Gary Knox, a defendant who was convicted in the original drugs trial and jailed for six years on charges related to paying a police officer to disclose information relating to drug dealer has also applied to have his conviction overturned on the basis of alleged jury misconduct.

The case was heard by the Lord Chief Justice, Lord Judge, Ouseley and Holyrode JJ.

Sentence and observations

Fraill was sentenced to eight months in jail for the contempt. Seward was sentenced to two months, suspended for a period of two years. The contempt action was conducted personally by the Solicitor- General, Edward Garnier QC, who stated that the case was necessary to protect jury integrity. After the trial, Garnier stated that: ‘Jurors should take careful note and know that the law officers will prosecute those who commit contempt.’ He continued:

‘The jury system is a cornerstone of our society and confidence in this vital part of our criminal justice system will crumble if jurors do not take their responsibilities seriously.’

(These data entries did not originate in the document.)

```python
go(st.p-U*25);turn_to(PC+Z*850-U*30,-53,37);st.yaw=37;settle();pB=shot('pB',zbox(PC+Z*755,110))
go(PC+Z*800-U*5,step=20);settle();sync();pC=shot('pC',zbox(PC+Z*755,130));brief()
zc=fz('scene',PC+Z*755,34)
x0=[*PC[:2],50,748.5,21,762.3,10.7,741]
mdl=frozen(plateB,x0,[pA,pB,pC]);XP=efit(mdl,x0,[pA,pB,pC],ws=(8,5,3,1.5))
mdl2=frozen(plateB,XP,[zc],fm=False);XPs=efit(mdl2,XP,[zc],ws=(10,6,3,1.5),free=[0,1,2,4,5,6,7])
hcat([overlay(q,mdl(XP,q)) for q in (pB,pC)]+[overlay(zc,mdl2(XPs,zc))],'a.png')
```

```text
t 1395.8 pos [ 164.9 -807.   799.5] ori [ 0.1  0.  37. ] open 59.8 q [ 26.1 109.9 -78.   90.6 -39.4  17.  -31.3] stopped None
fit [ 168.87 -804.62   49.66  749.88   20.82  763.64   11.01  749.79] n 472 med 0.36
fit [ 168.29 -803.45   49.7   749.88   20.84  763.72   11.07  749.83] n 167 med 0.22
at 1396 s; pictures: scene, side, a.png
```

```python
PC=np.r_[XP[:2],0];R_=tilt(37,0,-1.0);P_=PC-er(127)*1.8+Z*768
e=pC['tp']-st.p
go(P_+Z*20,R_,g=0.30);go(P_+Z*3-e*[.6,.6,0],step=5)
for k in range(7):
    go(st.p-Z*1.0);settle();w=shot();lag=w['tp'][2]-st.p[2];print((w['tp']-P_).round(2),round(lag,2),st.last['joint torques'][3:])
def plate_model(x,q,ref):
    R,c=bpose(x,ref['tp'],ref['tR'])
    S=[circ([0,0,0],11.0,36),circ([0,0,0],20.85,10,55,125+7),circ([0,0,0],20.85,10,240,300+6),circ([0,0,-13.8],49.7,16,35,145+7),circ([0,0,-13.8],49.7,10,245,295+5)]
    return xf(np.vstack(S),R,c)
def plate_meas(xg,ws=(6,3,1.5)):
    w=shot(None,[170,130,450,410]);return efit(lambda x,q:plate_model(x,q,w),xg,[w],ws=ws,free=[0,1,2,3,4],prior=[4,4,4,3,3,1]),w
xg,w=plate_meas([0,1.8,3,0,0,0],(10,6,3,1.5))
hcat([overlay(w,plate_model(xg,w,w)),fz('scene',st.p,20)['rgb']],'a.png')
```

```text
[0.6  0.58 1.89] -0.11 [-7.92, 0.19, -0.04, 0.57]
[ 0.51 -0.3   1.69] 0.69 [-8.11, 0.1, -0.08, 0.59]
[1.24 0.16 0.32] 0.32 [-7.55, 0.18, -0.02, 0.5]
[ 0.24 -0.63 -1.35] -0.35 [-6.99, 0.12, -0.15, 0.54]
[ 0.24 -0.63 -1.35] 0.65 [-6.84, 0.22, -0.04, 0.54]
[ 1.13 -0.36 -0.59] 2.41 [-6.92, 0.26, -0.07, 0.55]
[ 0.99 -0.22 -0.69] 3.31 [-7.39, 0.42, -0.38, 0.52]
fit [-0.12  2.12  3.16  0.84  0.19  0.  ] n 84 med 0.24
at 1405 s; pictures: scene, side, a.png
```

The written ruling of Lord Judge stated: ‘Her [Fraill’s] conduct in visiting the internet repeatedly was directly contrary to her oath as a juror. And her contact with the acquitted defendant, as well as her repeated searches on the internet, constituted flagrant breaches of the orders made by the judge for the proper conduct of the trial.’ The messages exchanged between Fraill and Sewart ‘went much further than the expression of a compassionate concern’. The ruling warned that any similar action by a juror would result in a custodial sentence, such punishments being necessary to maintain faith in the integrity of the jury system. [sky.news.com.au]

In November 2010, Lord Judge had presented a paper to the Judicial Studies Board warning of the prospect of jail sentences for jurors engaging in internet research. He highlighted the risks posed to the jury system by jurors using the internet to search for further information on matters related to the trial. He stated: ‘I do believe that if it is not addressed, the misuse of the internet represents a threat to the jury system, which depends, and rightly depends, on evidence provided in court which the defendant can hear and if necessary challenge. He is not to be convicted on the basis of material which from his point of view is secret material – not only secret material, which is bad enough, but material which may be inaccurate and could also be false.’

Lord Judge concluded: ‘if the jury system is to survive as the system for a fair trial in which we all believe and support, the misuse of the internet by jurors must stop. And I think we must spell this out to them …  yet more clearly. It must be provided in the information received by every potential juror. It must be reflected in the video which jurors see before they start a trial. Judges must continue to direct juries in unequivocal terms from the very outset of the trial. And I should like the notice in jury rooms which identifies potential contempt of court arising from discussions outside the jury room of their debates, to be extended to any form of reference to the internet.’

Facebook ‘friends’

One of the interesting issues raised by this trial, is not so much that Fraill was tempted to discuss the case on Facebook, but rather what Jenny McCartney writing in The Telegraph described as the ‘illusion of intimacy’ displayed in the transcript of the chat. Fraill clearly wanted to be identified by Seward as a friend and ally. Although she had used the internet to search for information on Knox, it appears that she was mainly interested in getting some acknowledgment from Seward that they shared a special bond. Although she had been signalling to Seward in court, it was by no means clear that the signals had been received by Seward. In the same way that for example, fans of a popular musician or actor can gain a sense of contact through receiving a message via Facebook, Fraill sought some affirmation from Seward. This sort of contact would not have been possible in pre-Facebook modes of contact and represents a unique aspect of social network communication. This is an extension of the general problem of jurors being tempted to conduct their online ‘research’ during trials. It is now necessary for jury instructions to specifically prohibit using any internet enabled device to conduct research or to communicate with anyone regarding the case. Whilst this may appear to be common sense, experience suggests that we are still learning how to use Facebook and social networking sites appropriately.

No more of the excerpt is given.